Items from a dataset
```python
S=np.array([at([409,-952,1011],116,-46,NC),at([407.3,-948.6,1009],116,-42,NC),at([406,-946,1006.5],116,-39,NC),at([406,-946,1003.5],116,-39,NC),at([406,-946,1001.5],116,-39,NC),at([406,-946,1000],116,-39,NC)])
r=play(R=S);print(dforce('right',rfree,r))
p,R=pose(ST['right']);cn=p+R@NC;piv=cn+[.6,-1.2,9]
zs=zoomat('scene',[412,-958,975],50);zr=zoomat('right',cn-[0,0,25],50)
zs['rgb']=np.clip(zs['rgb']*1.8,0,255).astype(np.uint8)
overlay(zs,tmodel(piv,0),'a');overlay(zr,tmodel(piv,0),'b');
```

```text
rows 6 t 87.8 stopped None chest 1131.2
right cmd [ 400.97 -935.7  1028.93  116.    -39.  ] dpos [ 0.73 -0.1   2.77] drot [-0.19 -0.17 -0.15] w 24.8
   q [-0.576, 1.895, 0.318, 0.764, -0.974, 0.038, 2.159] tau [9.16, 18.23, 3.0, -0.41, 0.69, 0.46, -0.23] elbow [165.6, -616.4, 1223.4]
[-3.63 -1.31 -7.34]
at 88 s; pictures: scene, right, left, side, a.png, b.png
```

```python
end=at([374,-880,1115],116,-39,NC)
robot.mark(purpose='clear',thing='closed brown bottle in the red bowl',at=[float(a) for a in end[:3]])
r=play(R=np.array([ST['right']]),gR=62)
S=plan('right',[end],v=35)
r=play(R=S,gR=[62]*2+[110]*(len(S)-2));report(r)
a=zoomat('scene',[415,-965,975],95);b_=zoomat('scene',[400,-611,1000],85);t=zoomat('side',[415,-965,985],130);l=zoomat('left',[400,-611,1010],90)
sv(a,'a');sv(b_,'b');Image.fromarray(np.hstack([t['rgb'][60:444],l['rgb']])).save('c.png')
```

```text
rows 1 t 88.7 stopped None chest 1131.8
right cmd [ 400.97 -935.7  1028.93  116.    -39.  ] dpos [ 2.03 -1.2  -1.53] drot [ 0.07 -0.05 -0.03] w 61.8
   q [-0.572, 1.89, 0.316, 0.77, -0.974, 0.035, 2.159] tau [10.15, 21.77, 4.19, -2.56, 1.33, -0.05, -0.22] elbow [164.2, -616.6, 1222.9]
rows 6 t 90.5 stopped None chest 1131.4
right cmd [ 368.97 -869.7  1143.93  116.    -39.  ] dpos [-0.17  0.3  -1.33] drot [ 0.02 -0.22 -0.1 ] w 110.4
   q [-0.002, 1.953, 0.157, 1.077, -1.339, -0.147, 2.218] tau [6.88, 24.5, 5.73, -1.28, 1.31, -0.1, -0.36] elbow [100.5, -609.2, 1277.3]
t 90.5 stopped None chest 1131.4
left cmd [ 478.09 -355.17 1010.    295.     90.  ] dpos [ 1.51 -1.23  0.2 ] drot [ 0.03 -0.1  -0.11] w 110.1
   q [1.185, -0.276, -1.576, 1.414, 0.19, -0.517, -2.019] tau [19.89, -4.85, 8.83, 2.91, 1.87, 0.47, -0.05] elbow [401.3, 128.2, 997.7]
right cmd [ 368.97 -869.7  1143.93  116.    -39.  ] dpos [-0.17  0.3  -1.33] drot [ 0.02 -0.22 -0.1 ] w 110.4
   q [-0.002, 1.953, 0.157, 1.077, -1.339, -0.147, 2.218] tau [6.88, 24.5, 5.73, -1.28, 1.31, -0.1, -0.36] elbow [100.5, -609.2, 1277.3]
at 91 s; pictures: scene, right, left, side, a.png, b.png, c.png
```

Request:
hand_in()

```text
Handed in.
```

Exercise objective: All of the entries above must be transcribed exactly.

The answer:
```python
S=np.array([at([409,-952,1011],116,-46,NC),at([407.3,-948.6,1009],116,-42,NC),at([406,-946,1006.5],116,-39,NC),at([406,-946,1003.5],116,-39,NC),at([406,-946,1001.5],116,-39,NC),at([406,-946,1000],116,-39,NC)])
r=play(R=S);print(dforce('right',rfree,r))
p,R=pose(ST['right']);cn=p+R@NC;piv=cn+[.6,-1.2,9]
zs=zoomat('scene',[412,-958,975],50);zr=zoomat('right',cn-[0,0,25],50)
zs['rgb']=np.clip(zs['rgb']*1.8,0,255).astype(np.uint8)
overlay(zs,tmodel(piv,0),'a');overlay(zr,tmodel(piv,0),'b');
```

```text
rows 6 t 87.8 stopped None chest 1131.2
right cmd [ 400.97 -935.7  1028.93  116.    -39.  ] dpos [ 0.73 -0.1   2.77] drot [-0.19 -0.17 -0.15] w 24.8
   q [-0.576, 1.895, 0.318, 0.764, -0.974, 0.038, 2.159] tau [9.16, 18.23, 3.0, -0.41, 0.69, 0.46, -0.23] elbow [165.6, -616.4, 1223.4]
[-3.63 -1.31 -7.34]
at 88 s; pictures: scene, right, left, side, a.png, b.png
```

```python
end=at([374,-880,1115],116,-39,NC)
robot.mark(purpose='clear',thing='closed brown bottle in the red bowl',at=[float(a) for a in end[:3]])
r=play(R=np.array([ST['right']]),gR=62)
S=plan('right',[end],v=35)
r=play(R=S,gR=[62]*2+[110]*(len(S)-2));report(r)
a=zoomat('scene',[415,-965,975],95);b_=zoomat('scene',[400,-611,1000],85);t=zoomat('side',[415,-965,985],130);l=zoomat('left',[400,-611,1010],90)
sv(a,'a');sv(b_,'b');Image.fromarray(np.hstack([t['rgb'][60:444],l['rgb']])).save('c.png')
```

```text
rows 1 t 88.7 stopped None chest 1131.8
right cmd [ 400.97 -935.7  1028.93  116.    -39.  ] dpos [ 2.03 -1.2  -1.53] drot [ 0.07 -0.05 -0.03] w 61.8
   q [-0.572, 1.89, 0.316, 0.77, -0.974, 0.035, 2.159] tau [10.15, 21.77, 4.19, -2.56, 1.33, -0.05, -0.22] elbow [164.2, -616.6, 1222.9]
rows 6 t 90.5 stopped None chest 1131.4
right cmd [ 368.97 -869.7  1143.93  116.    -39.  ] dpos [-0.17  0.3  -1.33] drot [ 0.02 -0.22 -0.1 ] w 110.4
   q [-0.002, 1.953, 0.157, 1.077, -1.339, -0.147, 2.218] tau [6.88, 24.5, 5.73, -1.28, 1.31, -0.1, -0.36] elbow [100.5, -609.2, 1277.3]
t 90.5 stopped None chest 1131.4
left cmd [ 478.09 -355.17 1010.    295.     90.  ] dpos [ 1.51 -1.23  0.2 ] drot [ 0.03 -0.1  -0.11] w 110.1
   q [1.185, -0.276, -1.576, 1.414, 0.19, -0.517, -2.019] tau [19.89, -4.85, 8.83, 2.91, 1.87, 0.47, -0.05] elbow [401.3, 128.2, 997.7]
right cmd [ 368.97 -869.7  1143.93  116.    -39.  ] dpos [-0.17  0.3  -1.33] drot [ 0.02 -0.22 -0.1 ] w 110.4
   q [-0.002, 1.953, 0.157, 1.077, -1.339, -0.147, 2.218] tau [6.88, 24.5, 5.73, -1.28, 1.31, -0.1, -0.36] elbow [100.5, -609.2, 1277.3]
at 91 s; pictures: scene, right, left, side, a.png, b.png, c.png
```

Request:
hand_in()

```text
Handed in.
```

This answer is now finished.